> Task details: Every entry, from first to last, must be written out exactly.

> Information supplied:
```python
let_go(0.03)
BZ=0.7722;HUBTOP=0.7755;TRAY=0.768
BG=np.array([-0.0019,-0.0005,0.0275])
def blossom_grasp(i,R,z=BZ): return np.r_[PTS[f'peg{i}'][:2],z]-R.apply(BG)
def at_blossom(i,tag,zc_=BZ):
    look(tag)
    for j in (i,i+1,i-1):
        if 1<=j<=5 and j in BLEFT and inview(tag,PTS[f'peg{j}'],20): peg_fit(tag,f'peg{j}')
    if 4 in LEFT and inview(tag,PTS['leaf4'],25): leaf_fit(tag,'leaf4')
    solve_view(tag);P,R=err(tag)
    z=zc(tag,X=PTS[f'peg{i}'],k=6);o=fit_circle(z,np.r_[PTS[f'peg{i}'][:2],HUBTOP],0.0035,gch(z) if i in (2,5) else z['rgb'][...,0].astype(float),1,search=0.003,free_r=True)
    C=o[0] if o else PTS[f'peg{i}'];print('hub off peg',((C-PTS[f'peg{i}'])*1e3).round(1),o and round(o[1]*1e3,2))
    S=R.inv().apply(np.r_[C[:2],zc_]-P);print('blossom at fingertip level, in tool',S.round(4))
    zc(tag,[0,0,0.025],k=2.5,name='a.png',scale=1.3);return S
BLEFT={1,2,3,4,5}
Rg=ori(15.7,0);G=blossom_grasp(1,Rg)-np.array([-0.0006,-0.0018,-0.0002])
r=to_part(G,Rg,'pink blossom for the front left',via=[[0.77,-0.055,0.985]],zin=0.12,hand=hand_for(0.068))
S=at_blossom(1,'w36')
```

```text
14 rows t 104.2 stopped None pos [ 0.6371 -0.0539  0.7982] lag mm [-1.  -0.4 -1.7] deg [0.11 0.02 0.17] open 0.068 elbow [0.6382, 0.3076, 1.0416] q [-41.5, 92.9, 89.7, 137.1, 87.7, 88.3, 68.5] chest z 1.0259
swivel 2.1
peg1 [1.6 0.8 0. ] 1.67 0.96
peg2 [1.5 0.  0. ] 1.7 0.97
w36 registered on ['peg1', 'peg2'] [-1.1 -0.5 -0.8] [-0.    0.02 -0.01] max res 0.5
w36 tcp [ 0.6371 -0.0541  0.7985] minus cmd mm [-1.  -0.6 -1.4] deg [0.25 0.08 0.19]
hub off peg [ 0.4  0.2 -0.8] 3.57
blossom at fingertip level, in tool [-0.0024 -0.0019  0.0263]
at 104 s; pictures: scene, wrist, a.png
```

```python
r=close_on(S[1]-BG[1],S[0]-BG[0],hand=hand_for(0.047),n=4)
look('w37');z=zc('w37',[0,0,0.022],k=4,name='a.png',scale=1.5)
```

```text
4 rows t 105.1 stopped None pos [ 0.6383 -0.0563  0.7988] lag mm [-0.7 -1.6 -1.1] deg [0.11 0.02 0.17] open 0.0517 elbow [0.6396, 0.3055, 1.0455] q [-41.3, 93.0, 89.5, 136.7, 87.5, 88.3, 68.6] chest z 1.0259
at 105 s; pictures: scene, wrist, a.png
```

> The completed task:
```python
let_go(0.03)
BZ=0.7722;HUBTOP=0.7755;TRAY=0.768
BG=np.array([-0.0019,-0.0005,0.0275])
def blossom_grasp(i,R,z=BZ): return np.r_[PTS[f'peg{i}'][:2],z]-R.apply(BG)
def at_blossom(i,tag,zc_=BZ):
    look(tag)
    for j in (i,i+1,i-1):
        if 1<=j<=5 and j in BLEFT and inview(tag,PTS[f'peg{j}'],20): peg_fit(tag,f'peg{j}')
    if 4 in LEFT and inview(tag,PTS['leaf4'],25): leaf_fit(tag,'leaf4')
    solve_view(tag);P,R=err(tag)
    z=zc(tag,X=PTS[f'peg{i}'],k=6);o=fit_circle(z,np.r_[PTS[f'peg{i}'][:2],HUBTOP],0.0035,gch(z) if i in (2,5) else z['rgb'][...,0].astype(float),1,search=0.003,free_r=True)
    C=o[0] if o else PTS[f'peg{i}'];print('hub off peg',((C-PTS[f'peg{i}'])*1e3).round(1),o and round(o[1]*1e3,2))
    S=R.inv().apply(np.r_[C[:2],zc_]-P);print('blossom at fingertip level, in tool',S.round(4))
    zc(tag,[0,0,0.025],k=2.5,name='a.png',scale=1.3);return S
BLEFT={1,2,3,4,5}
Rg=ori(15.7,0);G=blossom_grasp(1,Rg)-np.array([-0.0006,-0.0018,-0.0002])
r=to_part(G,Rg,'pink blossom for the front left',via=[[0.77,-0.055,0.985]],zin=0.12,hand=hand_for(0.068))
S=at_blossom(1,'w36')
```

```text
14 rows t 104.2 stopped None pos [ 0.6371 -0.0539  0.7982] lag mm [-1.  -0.4 -1.7] deg [0.11 0.02 0.17] open 0.068 elbow [0.6382, 0.3076, 1.0416] q [-41.5, 92.9, 89.7, 137.1, 87.7, 88.3, 68.5] chest z 1.0259
swivel 2.1
peg1 [1.6 0.8 0. ] 1.67 0.96
peg2 [1.5 0.  0. ] 1.7 0.97
w36 registered on ['peg1', 'peg2'] [-1.1 -0.5 -0.8] [-0.    0.02 -0.01] max res 0.5
w36 tcp [ 0.6371 -0.0541  0.7985] minus cmd mm [-1.  -0.6 -1.4] deg [0.25 0.08 0.19]
hub off peg [ 0.4  0.2 -0.8] 3.57
blossom at fingertip level, in tool [-0.0024 -0.0019  0.0263]
at 104 s; pictures: scene, wrist, a.png
```

```python
r=close_on(S[1]-BG[1],S[0]-BG[0],hand=hand_for(0.047),n=4)
look('w37');z=zc('w37',[0,0,0.022],k=4,name='a.png',scale=1.5)
```

```text
4 rows t 105.1 stopped None pos [ 0.6383 -0.0563  0.7988] lag mm [-0.7 -1.6 -1.1] deg [0.11 0.02 0.17] open 0.0517 elbow [0.6396, 0.3055, 1.0455] q [-41.3, 93.0, 89.5, 136.7, 87.5, 88.3, 68.6] chest z 1.0259
at 105 s; pictures: scene, wrist, a.png
```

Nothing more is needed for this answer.